建物は面白い。キャラの会話はやっぱり上手いと思った。でも、いいミステリを読んだときの満足感は、全く味わえません。

No.11 7点 yamato
(2004/07/30 17:31登録)
捩れ屋敷という建造物がおもしろい!映画「CUBE」に通じるものを感じました・・・ただそれだけに今回の演出が残念。もっともっと上手につかえたのでは??と思います。

No.10 9点 なりね
(2004/07/12 16:49登録)
前言撤回です。森先生にやられました。(見抜けない自分が駄目なのですが)
でもミステリ部分は貧弱。
前回と合わせて平均5点と言うことで。

No.9 3点 モトキング
(2004/01/06 15:48登録)
薄い。

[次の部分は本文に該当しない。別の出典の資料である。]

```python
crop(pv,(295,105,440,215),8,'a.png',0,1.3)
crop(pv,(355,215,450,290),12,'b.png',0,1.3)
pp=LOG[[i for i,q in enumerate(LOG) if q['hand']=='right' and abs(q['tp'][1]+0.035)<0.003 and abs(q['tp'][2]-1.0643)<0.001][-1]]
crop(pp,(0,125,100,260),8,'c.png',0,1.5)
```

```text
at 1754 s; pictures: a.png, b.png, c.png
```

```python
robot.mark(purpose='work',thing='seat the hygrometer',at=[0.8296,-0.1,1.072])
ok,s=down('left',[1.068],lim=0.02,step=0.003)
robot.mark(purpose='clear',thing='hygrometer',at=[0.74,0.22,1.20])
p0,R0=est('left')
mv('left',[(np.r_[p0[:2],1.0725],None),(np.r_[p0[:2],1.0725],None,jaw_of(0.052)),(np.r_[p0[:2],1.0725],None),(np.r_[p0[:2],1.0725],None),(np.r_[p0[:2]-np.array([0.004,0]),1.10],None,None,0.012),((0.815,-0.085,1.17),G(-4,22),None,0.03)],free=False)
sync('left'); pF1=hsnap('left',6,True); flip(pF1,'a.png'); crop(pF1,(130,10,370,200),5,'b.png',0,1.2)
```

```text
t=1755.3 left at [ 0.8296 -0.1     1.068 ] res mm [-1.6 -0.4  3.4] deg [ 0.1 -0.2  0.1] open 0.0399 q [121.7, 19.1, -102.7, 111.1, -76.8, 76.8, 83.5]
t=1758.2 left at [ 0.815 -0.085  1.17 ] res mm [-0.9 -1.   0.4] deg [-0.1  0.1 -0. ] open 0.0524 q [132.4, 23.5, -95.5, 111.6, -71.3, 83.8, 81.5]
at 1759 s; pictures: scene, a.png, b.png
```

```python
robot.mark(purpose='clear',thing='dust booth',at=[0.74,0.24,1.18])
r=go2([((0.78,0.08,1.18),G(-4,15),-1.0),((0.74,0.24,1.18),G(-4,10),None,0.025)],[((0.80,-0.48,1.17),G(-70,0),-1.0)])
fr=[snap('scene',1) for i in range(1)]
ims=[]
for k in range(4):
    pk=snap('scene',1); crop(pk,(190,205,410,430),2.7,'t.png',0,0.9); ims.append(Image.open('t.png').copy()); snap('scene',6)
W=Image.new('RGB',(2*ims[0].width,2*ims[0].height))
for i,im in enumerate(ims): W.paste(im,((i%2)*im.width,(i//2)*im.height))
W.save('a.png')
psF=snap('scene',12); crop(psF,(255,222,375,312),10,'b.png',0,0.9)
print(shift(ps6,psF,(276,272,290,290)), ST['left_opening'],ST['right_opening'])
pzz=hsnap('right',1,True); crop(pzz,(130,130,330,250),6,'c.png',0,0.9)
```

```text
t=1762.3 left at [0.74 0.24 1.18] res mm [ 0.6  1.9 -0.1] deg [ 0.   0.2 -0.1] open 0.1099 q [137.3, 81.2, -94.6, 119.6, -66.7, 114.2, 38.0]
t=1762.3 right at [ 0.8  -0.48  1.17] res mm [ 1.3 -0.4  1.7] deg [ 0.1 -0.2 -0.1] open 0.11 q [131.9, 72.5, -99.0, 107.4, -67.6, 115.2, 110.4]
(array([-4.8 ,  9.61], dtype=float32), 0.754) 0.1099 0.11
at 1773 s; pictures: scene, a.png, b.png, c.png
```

頁数も中身も。密室イベント絡みのファン感謝祭…でしょうかね。
メビウスの輪型の屋敷はいい発想でしたが、それだけ。その形状の特性を生かした某かが欲しかった。
相変わらず、保呂草というキャラから無理矢理ほじくり出すストーリー展開。
最早、保呂草の魅力だけですね。感じなければ切ないくらい凡作、かな。

No.8 1点 なりね
(2003/12/28 21:56登録)
なに、これ。
西之園さんと国枝先生を出してファンを喜ばせているだけ?
少し酷い。
好きな小説家からだからこそこういうことはやめて欲しい。

No.7 4点 四季
(2003/12/16 20:00登録)
薄い、薄いなぁ……。
良かったのは西之園さんや国枝センセが出てきたことくらい。
面白くもつまらなくもない、つまり読んだ後に何も残らなかったのはこの本がはじめてです。